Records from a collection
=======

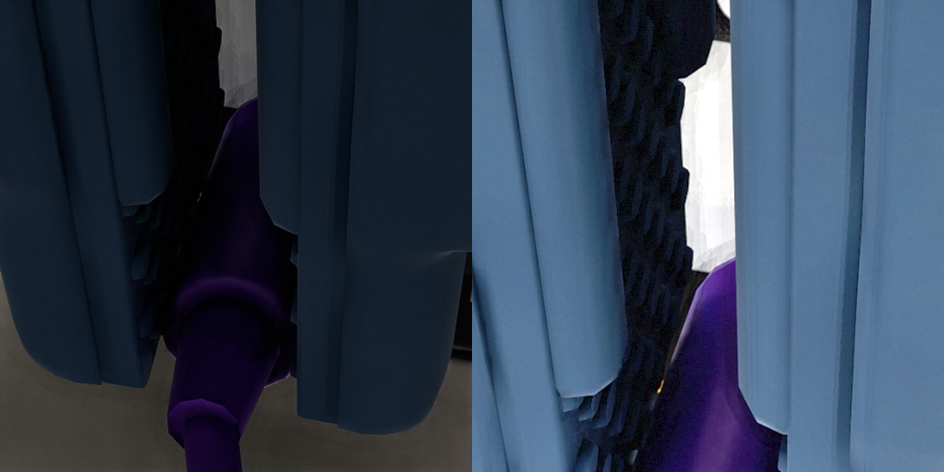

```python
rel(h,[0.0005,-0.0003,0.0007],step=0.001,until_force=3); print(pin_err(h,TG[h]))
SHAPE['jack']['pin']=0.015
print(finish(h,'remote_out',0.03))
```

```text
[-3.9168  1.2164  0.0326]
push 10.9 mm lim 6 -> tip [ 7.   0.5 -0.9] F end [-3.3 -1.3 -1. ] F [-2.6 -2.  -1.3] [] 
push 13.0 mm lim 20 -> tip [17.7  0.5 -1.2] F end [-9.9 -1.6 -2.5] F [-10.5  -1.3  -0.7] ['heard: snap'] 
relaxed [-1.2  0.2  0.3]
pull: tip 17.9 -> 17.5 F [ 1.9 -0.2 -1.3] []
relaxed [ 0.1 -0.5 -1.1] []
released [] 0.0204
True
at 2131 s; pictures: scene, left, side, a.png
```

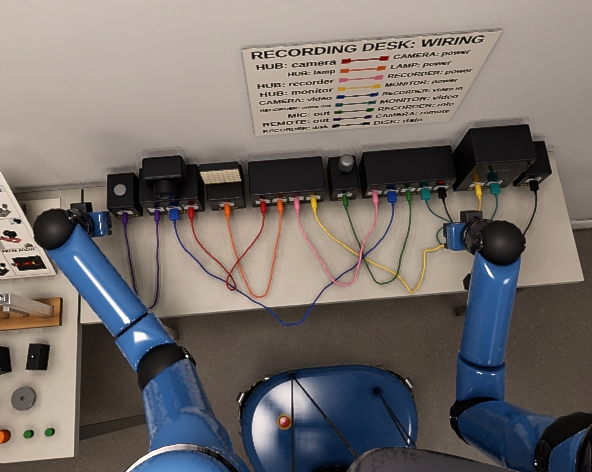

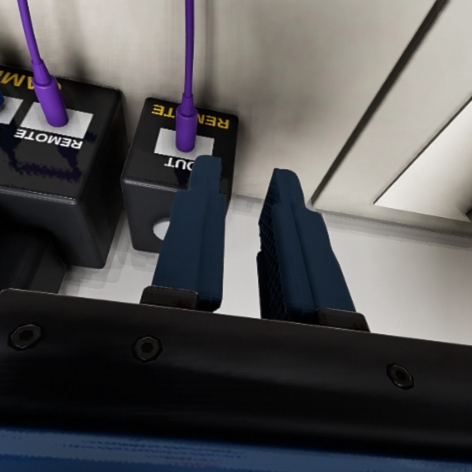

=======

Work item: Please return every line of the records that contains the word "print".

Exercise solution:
rel(h,[0.0005,-0.0003,0.0007],step=0.001,until_force=3); print(pin_err(h,TG[h]))
print(finish(h,'remote_out',0.03))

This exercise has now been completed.